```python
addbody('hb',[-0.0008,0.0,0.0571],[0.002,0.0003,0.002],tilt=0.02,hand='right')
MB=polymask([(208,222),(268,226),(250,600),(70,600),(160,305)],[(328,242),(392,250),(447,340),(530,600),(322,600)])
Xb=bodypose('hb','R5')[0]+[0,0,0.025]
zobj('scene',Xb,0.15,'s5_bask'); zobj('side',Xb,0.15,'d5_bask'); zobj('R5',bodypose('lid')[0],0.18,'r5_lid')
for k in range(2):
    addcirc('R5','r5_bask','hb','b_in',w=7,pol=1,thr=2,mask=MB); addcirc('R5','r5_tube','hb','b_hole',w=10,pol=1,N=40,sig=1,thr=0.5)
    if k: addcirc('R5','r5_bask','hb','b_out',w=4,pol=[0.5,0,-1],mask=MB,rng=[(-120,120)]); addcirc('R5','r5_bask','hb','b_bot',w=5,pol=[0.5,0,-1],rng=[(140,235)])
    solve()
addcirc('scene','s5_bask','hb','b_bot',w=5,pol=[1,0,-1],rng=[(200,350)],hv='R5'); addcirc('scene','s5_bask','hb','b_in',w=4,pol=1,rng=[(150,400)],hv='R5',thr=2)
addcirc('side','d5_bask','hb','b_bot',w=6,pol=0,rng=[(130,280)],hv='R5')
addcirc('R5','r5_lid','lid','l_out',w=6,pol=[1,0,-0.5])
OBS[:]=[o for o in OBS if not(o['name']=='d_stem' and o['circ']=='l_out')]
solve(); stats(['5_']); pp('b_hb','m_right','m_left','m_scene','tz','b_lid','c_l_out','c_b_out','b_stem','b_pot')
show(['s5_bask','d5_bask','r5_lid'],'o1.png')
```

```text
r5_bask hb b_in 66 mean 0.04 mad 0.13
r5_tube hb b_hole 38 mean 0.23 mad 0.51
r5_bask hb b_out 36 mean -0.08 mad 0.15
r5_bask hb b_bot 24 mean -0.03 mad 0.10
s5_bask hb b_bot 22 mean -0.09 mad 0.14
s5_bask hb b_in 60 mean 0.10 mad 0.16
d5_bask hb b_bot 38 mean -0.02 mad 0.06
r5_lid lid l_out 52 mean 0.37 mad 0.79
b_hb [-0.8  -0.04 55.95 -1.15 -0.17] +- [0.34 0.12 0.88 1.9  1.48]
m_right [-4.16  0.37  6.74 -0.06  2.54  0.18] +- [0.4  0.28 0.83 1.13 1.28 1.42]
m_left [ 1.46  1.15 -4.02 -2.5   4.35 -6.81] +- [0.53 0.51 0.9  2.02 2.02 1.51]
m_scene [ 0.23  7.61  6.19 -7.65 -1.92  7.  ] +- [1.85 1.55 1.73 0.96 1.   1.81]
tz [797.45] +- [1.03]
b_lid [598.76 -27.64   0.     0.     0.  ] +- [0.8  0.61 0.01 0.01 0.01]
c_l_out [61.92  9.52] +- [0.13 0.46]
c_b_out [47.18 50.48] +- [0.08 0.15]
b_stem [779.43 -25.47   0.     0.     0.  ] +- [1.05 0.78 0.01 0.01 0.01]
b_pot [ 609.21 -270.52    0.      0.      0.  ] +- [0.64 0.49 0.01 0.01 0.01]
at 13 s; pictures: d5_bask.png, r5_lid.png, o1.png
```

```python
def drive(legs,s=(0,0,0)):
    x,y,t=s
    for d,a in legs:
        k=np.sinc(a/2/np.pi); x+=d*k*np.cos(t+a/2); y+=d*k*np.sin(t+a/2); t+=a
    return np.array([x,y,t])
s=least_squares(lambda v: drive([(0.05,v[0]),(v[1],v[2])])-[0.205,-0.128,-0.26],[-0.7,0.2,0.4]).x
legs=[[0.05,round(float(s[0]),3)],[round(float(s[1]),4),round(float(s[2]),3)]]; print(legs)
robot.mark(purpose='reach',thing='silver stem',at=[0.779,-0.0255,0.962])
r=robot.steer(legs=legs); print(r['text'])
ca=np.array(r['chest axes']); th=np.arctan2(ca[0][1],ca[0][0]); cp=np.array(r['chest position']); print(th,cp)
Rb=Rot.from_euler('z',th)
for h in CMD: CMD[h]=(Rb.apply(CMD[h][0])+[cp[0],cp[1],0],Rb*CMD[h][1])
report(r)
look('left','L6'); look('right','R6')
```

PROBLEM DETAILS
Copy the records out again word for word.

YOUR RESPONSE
```python
addbody('hb',[-0.0008,0.0,0.0571],[0.002,0.0003,0.002],tilt=0.02,hand='right')
MB=polymask([(208,222),(268,226),(250,600),(70,600),(160,305)],[(328,242),(392,250),(447,340),(530,600),(322,600)])
Xb=bodypose('hb','R5')[0]+[0,0,0.025]
zobj('scene',Xb,0.15,'s5_bask'); zobj('side',Xb,0.15,'d5_bask'); zobj('R5',bodypose('lid')[0],0.18,'r5_lid')
for k in range(2):
    addcirc('R5','r5_bask','hb','b_in',w=7,pol=1,thr=2,mask=MB); addcirc('R5','r5_tube','hb','b_hole',w=10,pol=1,N=40,sig=1,thr=0.5)
    if k: addcirc('R5','r5_bask','hb','b_out',w=4,pol=[0.5,0,-1],mask=MB,rng=[(-120,120)]); addcirc('R5','r5_bask','hb','b_bot',w=5,pol=[0.5,0,-1],rng=[(140,235)])
    solve()
addcirc('scene','s5_bask','hb','b_bot',w=5,pol=[1,0,-1],rng=[(200,350)],hv='R5'); addcirc('scene','s5_bask','hb','b_in',w=4,pol=1,rng=[(150,400)],hv='R5',thr=2)
addcirc('side','d5_bask','hb','b_bot',w=6,pol=0,rng=[(130,280)],hv='R5')
addcirc('R5','r5_lid','lid','l_out',w=6,pol=[1,0,-0.5])
OBS[:]=[o for o in OBS if not(o['name']=='d_stem' and o['circ']=='l_out')]
solve(); stats(['5_']); pp('b_hb','m_right','m_left','m_scene','tz','b_lid','c_l_out','c_b_out','b_stem','b_pot')
show(['s5_bask','d5_bask','r5_lid'],'o1.png')
```

```text
r5_bask hb b_in 66 mean 0.04 mad 0.13
r5_tube hb b_hole 38 mean 0.23 mad 0.51
r5_bask hb b_out 36 mean -0.08 mad 0.15
r5_bask hb b_bot 24 mean -0.03 mad 0.10
s5_bask hb b_bot 22 mean -0.09 mad 0.14
s5_bask hb b_in 60 mean 0.10 mad 0.16
d5_bask hb b_bot 38 mean -0.02 mad 0.06
r5_lid lid l_out 52 mean 0.37 mad 0.79
b_hb [-0.8  -0.04 55.95 -1.15 -0.17] +- [0.34 0.12 0.88 1.9  1.48]
m_right [-4.16  0.37  6.74 -0.06  2.54  0.18] +- [0.4  0.28 0.83 1.13 1.28 1.42]
m_left [ 1.46  1.15 -4.02 -2.5   4.35 -6.81] +- [0.53 0.51 0.9  2.02 2.02 1.51]
m_scene [ 0.23  7.61  6.19 -7.65 -1.92  7.  ] +- [1.85 1.55 1.73 0.96 1.   1.81]
tz [797.45] +- [1.03]
b_lid [598.76 -27.64   0.     0.     0.  ] +- [0.8  0.61 0.01 0.01 0.01]
c_l_out [61.92  9.52] +- [0.13 0.46]
c_b_out [47.18 50.48] +- [0.08 0.15]
b_stem [779.43 -25.47   0.     0.     0.  ] +- [1.05 0.78 0.01 0.01 0.01]
b_pot [ 609.21 -270.52    0.      0.      0.  ] +- [0.64 0.49 0.01 0.01 0.01]
at 13 s; pictures: d5_bask.png, r5_lid.png, o1.png
```

```python
def drive(legs,s=(0,0,0)):
    x,y,t=s
    for d,a in legs:
        k=np.sinc(a/2/np.pi); x+=d*k*np.cos(t+a/2); y+=d*k*np.sin(t+a/2); t+=a
    return np.array([x,y,t])
s=least_squares(lambda v: drive([(0.05,v[0]),(v[1],v[2])])-[0.205,-0.128,-0.26],[-0.7,0.2,0.4]).x
legs=[[0.05,round(float(s[0]),3)],[round(float(s[1]),4),round(float(s[2]),3)]]; print(legs)
robot.mark(purpose='reach',thing='silver stem',at=[0.779,-0.0255,0.962])
r=robot.steer(legs=legs); print(r['text'])
ca=np.array(r['chest axes']); th=np.arctan2(ca[0][1],ca[0][0]); cp=np.array(r['chest position']); print(th,cp)
Rb=Rot.from_euler('z',th)
for h in CMD: CMD[h]=(Rb.apply(CMD[h][0])+[cp[0],cp[1],0],Rb*CMD[h][1])
report(r)
look('left','L6'); look('right','R6')
```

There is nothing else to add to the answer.